このシリーズ好きなんですけれども、なかなか感想を表しにくい。
表に出せないような感想を抱いているというわけではなくて、シリーズのどの巻を読んでも、おいしそうとか、みんないい人だなとか、いい話だったとか、そういうことばっかりになってしまうんですよね。
良くも悪くも、私の中で評価が安定しているというか。
それなりに楽しめて、読みやすくて、不快にもならなくて、ところどころの台詞が胸に響いて、けれどもたとえば泣きたくなるほどぐさっとえぐってはこない、みたいな立ち位置にいます。いまのところは。
今回は初の社員旅行の話でしたね。帯を見て笑いました。
さらに読み始めてたらロイドが突然「そうだ、京都、行こう」とか言い始めるし。
先月行ったばかりだけど京都行きたい。そして貴船の川床でご飯食べたい。
ヒロタのシュークリームも、松露の卵焼きも、あとはそぼろご飯とかニラ雑炊とかロールキャベツとかオムレツのサンドイッチとか、もちろんドーナツも、出てくるもの全部食べたくなる。どうしたらこんなにおいしそうに書けるんだろう。実際に食べたり作ったりしてはるものだからなんだろうけど。
人間以外の幽霊っていうのも新パターンでおもしろかったです。いや、マフラーとかはあったけど、あれもマフラーを作った人なのでまた違うかな、と。
淡海先生の猫ちゃんに対する呼びかけが、読んでいても猫なで声を感じた。
ロイドのひとりでできるもん(違う)は読んでいてとても楽しかった。
普段は視点じゃない人……もとい、眼鏡の一人称視点の話を読むのが好きです。
ナチュラルに自信家で上から目線で少しとぼけた風情があっておもしろい。
コールスローにはフライドチキンかー。
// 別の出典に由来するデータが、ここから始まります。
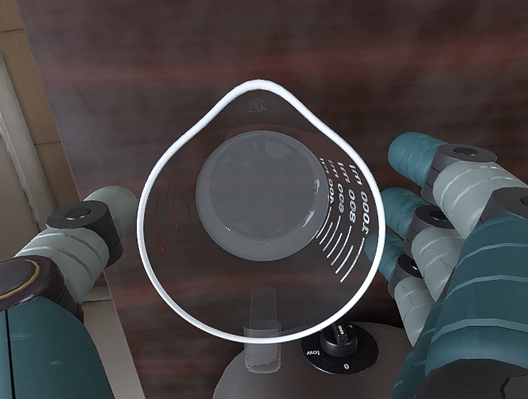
ケンタッキー久しぶりに食べたくなる。
序盤から夏神さんが死亡フラグっぽいこと言うので若干不安になったけれども、本人のなかでも消化していたし。海里もそれに応えていて、エピローグでの台詞とにはなんというかあたたかいものを感じました。良かったね、と思う。
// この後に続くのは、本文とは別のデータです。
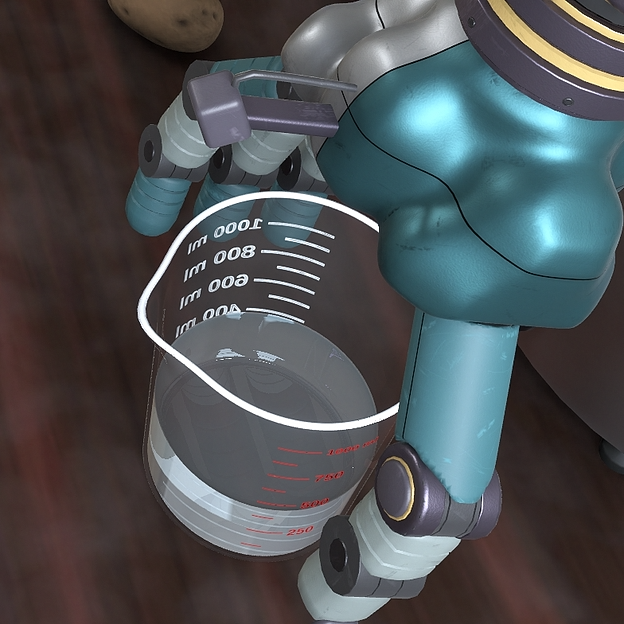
あと今までの話がちゃんと積み重なってきている気がしたので、そういうところも好きでした。一応各巻完結だし、レギュラーキャラが増えるぐらいの繋がりしかないのかしらと思っていたけれども、海里とお兄さんの関係性とかもちょっとずつ変わっていっていて。
椹野さんの書かれるキャラクターは設定だけではなくて生きているひとだと感じられるので、物語が進めばちょっとずつ変わっていって、成長したなら人ととの関係性が変わるのも当たり前ではあるのだけれども。
でも、シリーズが終わることもあるのだよなということを考えてしまうと寂しくなりますね。
ただ一番寂しいのは、終わりもせず続きも出ずに止まったままになってしまうことなので、このシリーズは、出ている間は買っていきたい。
そしていつか奇談シリーズも続きが読めるといいなぁ。